De gemeentelijke kosten, waaronder leges en planschadekosten, komen voor rekening van de aanvrager. Hiermee is het kostenverhaal anderzins verzekerd en kan de raad op grond van artikel 6.12, lid 2 onder a besluiten geen exploitatieplan vast te stellen.

Hoofdstuk 7 Maatschappelijke uitvoerbaarheid

7.1 Vooroverleg

Artikel 3.1.1 van het Besluit ruimtelijke ordening (Bro) schrijft voor dat het bestuursorgaan, dat belast is met de voorbereiding van een bestemmingsplan overleg pleegt met instanties, zoals gemeenten, waterschappen, provinciale diensten en Rijk, die betrokken zijn bij de zorg voor ruimtelijke ordening of belast zijn met de behartiging van belangen welke in het plan in het geding zijn.

In het Besluit algemene regels ruimtelijke ordening (Barro) zijn de nationale belangen die juridische borging vereisen opgenomen. Het Barro is gericht op doorwerking van nationale belangen in gemeentelijke bestemmingsplannen. Geoordeeld wordt dat dit bestemmingsplan geen nationale belangen schaadt. Daarom is afgezien van het voeren van vooroverleg met het Rijk.

Provincie Overijssel

Conform het door de provincie Overijssel gehanteerde beleid is het plan voor vooroverleg verzonden aan de provincie. De provincie heeft in haar reactie aangegeven in te kunnen stemmen met het plan om 15 zorg-recreatiewoningen te realiseren.

Waterschap Vechtstromen
Op 29 augustus 2022 is via www.dewatertoets.nl kenbaar gemaakt bij het waterschap Vechtstromen. Op basis van het invullen van de vragen volgt de 'Normale procedure'. Dit komt doordat door het plangebied een persleiding van het waterschap loopt. Een persleiding is de leiding die wordt aangesloten op de perszijde van de pomp. De leiding eindigt in een rioolwaterzuivering, waar het water wordt gezuiverd en geloosd op het oppervlaktewater.

Voordat de uitvoeringswerkzaamheden worden gedaan wordt daarom geadviseerd om een KLIC-melding te doen.

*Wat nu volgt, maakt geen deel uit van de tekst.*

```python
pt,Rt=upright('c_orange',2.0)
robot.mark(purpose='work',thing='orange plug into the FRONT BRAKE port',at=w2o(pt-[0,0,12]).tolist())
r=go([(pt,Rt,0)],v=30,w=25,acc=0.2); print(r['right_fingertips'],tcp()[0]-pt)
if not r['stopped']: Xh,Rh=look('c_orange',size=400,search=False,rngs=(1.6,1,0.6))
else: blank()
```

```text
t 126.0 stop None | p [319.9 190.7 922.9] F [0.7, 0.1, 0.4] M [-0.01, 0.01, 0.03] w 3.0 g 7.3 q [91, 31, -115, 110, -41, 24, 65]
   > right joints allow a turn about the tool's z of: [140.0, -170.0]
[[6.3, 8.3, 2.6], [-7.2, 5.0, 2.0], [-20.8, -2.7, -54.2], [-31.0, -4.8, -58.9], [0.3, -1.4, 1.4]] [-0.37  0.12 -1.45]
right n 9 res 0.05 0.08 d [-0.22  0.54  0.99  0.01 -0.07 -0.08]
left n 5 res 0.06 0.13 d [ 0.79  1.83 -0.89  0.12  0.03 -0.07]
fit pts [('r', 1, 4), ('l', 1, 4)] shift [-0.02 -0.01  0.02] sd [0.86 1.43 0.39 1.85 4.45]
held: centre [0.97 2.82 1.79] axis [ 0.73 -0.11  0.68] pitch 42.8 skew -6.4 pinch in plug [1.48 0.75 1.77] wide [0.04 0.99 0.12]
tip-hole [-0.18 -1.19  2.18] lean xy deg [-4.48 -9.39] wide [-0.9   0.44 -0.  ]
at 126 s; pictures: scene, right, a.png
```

Middels de KLIC-melding ontvangt de initiatiefnemer een overzicht van de kabel- en leidinginformatie. Hiermee is voldaan aan het verplichte vooroverleg.

7.2 Zienswijzen

Het ontwerpbestemmingsplan heeft met ingang van ......... voor een periode van zes weken ter inzage gelegen. Binnen deze periode kon een ieder zijn of haar zienswijze ten aanzien van dit bestemmingsplan kenbaar maken. Tijdens de termijn van de terinzagelegging zijn ......... zienswijzen binnengekomen.